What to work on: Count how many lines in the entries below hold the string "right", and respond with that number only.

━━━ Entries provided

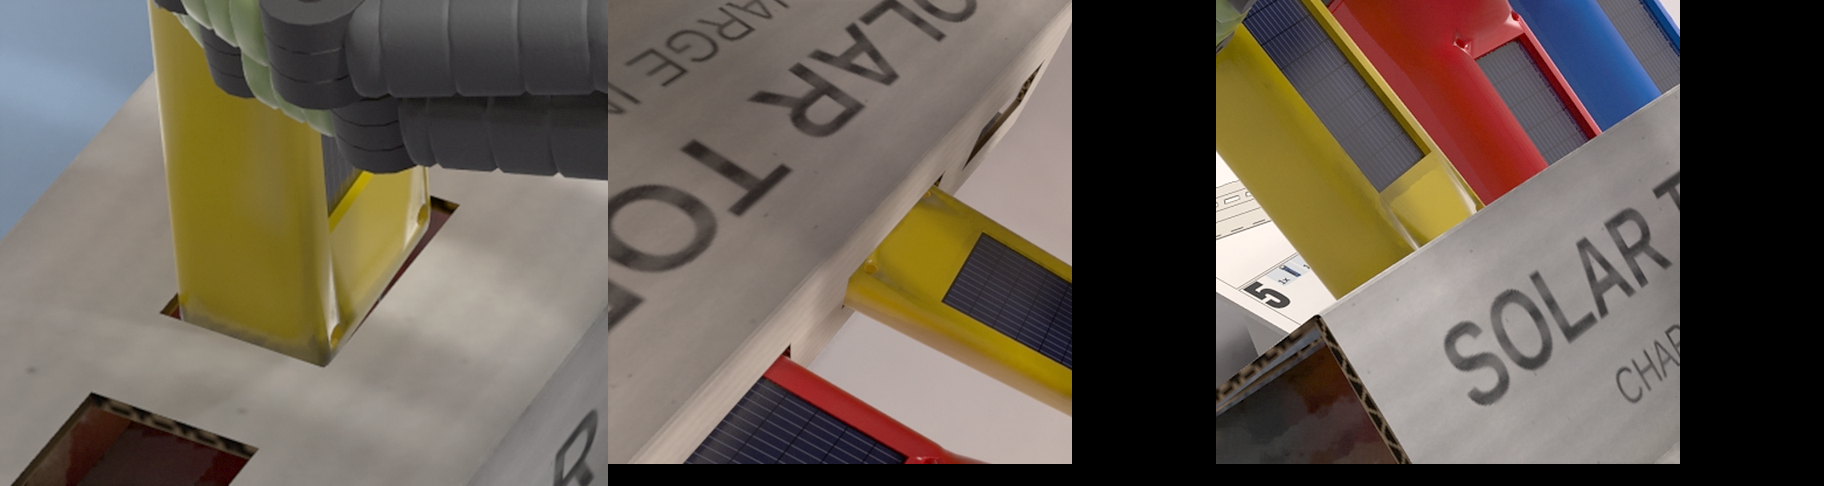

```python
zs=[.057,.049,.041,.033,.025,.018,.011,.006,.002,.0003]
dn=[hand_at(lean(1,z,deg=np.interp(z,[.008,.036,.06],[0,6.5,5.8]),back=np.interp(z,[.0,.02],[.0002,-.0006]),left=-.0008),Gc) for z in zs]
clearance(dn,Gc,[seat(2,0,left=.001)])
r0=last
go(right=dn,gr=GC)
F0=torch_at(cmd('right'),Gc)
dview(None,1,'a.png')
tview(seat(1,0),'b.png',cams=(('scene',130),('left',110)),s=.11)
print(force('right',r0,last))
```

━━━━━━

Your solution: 3